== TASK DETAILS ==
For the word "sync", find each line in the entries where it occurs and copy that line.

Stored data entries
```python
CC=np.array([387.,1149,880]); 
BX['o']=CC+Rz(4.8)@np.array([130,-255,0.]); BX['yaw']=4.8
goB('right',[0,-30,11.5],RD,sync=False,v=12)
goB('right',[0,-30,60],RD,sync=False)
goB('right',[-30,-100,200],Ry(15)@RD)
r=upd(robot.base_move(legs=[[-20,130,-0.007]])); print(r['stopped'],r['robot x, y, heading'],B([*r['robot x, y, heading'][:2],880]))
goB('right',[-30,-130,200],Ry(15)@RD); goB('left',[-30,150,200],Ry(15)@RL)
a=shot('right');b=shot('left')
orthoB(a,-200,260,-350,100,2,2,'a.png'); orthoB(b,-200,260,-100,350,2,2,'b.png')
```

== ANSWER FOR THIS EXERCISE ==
goB('right',[0,-30,11.5],RD,sync=False,v=12)
goB('right',[0,-30,60],RD,sync=False)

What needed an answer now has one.